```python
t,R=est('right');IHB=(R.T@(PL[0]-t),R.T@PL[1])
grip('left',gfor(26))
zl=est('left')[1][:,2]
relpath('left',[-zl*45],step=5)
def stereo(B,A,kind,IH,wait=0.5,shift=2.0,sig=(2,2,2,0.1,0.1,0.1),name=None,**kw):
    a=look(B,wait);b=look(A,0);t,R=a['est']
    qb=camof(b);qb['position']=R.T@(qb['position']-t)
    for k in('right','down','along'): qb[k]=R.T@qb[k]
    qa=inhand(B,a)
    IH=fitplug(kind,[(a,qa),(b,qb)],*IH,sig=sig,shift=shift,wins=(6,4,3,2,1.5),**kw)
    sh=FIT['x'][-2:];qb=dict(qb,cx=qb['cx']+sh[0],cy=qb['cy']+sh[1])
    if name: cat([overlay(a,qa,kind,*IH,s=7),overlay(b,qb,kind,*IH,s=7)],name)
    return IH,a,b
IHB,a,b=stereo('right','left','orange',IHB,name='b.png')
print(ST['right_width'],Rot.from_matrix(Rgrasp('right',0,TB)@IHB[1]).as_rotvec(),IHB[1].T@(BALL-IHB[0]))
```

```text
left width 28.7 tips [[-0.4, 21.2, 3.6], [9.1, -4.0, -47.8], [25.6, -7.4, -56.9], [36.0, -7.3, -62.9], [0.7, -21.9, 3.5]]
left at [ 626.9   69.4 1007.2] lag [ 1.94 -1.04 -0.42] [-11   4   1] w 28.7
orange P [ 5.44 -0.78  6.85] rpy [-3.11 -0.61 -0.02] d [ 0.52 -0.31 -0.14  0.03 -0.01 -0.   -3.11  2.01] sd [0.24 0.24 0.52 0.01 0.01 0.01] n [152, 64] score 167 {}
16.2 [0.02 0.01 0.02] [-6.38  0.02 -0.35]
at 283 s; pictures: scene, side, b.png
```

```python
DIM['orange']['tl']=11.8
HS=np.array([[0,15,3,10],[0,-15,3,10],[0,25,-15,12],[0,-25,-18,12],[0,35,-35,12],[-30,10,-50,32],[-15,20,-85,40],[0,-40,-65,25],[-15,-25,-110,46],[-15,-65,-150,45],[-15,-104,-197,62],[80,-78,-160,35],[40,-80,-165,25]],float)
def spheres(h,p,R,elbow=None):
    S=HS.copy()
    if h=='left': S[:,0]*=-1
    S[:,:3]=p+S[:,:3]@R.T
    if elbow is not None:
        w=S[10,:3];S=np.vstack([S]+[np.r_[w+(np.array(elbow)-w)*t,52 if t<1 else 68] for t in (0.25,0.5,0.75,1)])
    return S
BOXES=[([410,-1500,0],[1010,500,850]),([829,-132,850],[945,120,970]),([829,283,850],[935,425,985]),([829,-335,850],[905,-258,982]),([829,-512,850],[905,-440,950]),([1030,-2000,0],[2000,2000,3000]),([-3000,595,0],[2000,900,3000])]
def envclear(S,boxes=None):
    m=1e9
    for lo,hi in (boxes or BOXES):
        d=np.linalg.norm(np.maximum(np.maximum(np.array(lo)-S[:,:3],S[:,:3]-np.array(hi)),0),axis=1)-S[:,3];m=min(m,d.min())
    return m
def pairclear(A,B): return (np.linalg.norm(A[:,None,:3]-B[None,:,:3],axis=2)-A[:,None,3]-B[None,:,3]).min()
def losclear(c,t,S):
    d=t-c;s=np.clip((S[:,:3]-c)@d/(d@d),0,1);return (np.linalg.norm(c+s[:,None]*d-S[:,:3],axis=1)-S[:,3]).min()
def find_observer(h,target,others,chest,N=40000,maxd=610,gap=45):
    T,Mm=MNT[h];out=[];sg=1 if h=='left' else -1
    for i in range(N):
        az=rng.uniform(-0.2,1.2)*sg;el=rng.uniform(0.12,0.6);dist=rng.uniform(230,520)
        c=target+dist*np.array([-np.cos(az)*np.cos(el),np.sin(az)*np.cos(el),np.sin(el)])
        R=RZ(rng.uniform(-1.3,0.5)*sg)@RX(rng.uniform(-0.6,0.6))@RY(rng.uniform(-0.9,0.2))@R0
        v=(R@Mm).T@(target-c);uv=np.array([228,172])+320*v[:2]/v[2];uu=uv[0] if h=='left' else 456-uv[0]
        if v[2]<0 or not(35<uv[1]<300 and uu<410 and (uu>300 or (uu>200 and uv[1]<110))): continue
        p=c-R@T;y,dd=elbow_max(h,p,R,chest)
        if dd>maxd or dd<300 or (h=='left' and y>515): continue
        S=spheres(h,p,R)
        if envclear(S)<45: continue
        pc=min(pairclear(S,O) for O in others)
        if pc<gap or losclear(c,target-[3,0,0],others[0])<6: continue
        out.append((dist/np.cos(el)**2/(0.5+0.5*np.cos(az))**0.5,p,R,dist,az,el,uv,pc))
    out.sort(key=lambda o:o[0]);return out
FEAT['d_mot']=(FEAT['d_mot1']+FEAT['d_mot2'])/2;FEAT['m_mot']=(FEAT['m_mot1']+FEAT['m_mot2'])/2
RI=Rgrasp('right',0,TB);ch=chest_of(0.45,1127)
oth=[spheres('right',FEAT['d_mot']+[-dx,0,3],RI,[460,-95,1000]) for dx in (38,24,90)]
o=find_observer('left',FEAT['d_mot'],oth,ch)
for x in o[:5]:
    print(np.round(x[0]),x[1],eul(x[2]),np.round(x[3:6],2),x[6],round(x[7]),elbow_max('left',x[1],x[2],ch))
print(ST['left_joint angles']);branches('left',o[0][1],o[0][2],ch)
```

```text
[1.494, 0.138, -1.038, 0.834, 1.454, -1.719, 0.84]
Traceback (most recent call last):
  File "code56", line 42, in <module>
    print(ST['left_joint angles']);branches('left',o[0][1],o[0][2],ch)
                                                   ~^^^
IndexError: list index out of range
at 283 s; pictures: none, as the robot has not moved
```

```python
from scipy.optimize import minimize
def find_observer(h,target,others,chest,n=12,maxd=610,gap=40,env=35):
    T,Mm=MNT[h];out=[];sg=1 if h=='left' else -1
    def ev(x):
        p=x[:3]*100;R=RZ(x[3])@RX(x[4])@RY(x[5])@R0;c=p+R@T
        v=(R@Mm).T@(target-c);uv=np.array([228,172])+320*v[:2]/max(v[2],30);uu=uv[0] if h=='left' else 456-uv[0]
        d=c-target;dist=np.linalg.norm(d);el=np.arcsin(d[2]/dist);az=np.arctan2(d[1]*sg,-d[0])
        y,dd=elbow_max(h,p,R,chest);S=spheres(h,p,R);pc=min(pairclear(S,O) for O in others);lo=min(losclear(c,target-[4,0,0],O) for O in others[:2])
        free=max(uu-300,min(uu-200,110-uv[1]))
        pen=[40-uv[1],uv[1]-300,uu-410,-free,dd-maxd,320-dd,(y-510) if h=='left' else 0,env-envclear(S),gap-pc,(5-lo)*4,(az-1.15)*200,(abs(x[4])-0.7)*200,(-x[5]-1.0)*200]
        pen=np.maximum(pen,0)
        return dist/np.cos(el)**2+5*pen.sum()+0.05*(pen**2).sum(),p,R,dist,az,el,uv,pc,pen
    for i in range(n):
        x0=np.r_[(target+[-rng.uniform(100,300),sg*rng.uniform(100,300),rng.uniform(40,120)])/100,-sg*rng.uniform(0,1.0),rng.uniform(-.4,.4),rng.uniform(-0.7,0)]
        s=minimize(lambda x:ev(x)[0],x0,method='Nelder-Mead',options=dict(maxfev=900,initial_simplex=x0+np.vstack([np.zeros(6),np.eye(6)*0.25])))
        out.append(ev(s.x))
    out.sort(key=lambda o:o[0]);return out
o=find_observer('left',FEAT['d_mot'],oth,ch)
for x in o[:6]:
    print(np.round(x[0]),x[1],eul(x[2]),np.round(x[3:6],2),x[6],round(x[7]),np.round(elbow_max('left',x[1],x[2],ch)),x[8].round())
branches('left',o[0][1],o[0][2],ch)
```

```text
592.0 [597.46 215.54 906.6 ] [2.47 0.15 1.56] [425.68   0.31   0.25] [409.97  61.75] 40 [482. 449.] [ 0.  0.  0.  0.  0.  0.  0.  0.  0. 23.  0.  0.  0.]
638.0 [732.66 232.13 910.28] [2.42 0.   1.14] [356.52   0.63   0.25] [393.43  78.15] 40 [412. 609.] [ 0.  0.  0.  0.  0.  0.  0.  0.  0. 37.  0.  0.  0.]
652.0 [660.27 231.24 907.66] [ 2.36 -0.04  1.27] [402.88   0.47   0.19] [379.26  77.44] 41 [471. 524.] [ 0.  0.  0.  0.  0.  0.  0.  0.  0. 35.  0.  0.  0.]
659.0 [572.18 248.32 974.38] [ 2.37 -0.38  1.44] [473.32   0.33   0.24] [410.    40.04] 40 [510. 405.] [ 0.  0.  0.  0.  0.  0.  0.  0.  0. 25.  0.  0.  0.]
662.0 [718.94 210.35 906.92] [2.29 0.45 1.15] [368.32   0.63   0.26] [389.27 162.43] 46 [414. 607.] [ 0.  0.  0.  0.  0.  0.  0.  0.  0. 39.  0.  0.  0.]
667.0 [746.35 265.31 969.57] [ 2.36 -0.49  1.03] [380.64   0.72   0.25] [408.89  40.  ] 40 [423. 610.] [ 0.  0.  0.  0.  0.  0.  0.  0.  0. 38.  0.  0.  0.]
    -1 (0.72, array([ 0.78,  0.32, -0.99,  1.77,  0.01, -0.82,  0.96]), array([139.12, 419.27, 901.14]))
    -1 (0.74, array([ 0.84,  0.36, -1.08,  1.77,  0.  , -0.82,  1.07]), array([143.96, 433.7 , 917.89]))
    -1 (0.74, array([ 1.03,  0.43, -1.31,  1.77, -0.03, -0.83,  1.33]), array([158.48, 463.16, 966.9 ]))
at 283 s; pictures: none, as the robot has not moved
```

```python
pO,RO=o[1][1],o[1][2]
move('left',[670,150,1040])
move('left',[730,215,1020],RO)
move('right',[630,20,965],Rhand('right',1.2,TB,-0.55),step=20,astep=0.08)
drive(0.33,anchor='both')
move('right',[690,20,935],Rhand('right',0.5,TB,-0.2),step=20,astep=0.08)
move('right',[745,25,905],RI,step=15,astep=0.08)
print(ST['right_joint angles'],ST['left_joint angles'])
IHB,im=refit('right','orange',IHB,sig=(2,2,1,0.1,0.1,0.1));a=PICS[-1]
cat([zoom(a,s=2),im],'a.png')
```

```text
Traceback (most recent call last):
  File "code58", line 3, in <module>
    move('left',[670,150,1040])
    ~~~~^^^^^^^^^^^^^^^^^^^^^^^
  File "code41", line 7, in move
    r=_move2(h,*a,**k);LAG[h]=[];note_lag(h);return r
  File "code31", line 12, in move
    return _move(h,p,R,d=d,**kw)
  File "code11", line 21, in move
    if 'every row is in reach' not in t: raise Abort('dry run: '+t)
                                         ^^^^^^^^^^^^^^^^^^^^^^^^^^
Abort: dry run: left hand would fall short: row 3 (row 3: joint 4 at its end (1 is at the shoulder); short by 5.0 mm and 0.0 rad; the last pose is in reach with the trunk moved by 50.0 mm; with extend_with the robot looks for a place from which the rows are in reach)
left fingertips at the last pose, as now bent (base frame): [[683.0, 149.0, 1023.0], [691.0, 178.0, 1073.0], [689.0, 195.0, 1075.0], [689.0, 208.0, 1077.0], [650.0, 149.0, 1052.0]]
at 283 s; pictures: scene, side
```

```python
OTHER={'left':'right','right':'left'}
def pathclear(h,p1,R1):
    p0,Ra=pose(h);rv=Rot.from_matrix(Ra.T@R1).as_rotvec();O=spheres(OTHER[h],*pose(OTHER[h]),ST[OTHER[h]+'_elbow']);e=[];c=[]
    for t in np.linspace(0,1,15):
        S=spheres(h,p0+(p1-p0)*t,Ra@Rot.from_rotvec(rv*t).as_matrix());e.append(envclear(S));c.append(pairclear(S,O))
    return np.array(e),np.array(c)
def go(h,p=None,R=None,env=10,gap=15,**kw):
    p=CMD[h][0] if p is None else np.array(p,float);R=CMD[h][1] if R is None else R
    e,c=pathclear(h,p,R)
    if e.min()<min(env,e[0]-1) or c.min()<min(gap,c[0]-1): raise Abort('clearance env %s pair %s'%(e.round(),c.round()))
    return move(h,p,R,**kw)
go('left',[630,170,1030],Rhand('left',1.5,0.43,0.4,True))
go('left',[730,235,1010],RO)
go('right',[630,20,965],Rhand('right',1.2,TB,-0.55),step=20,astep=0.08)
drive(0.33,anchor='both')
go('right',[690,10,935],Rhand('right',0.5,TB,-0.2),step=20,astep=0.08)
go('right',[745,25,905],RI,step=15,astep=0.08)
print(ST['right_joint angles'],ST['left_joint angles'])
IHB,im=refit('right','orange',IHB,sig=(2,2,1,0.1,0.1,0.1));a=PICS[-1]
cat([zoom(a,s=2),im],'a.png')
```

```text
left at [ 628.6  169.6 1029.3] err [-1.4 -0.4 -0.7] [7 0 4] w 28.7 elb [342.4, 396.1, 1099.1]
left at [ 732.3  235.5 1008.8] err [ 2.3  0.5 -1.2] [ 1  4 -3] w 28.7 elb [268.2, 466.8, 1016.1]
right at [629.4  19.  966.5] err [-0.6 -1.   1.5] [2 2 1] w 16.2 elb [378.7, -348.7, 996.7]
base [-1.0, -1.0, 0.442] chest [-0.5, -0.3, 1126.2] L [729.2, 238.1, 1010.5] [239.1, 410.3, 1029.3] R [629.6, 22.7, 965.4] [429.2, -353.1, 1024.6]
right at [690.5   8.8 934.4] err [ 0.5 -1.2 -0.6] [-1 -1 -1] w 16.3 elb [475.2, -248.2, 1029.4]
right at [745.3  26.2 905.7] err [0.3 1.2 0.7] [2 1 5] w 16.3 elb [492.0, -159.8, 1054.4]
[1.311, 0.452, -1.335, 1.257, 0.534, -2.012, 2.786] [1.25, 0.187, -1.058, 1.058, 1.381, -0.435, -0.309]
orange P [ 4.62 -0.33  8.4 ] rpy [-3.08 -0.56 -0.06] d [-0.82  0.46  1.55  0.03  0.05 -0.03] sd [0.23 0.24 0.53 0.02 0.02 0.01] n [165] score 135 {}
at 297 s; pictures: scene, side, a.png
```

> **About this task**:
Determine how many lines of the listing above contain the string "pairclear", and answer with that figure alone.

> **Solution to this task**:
4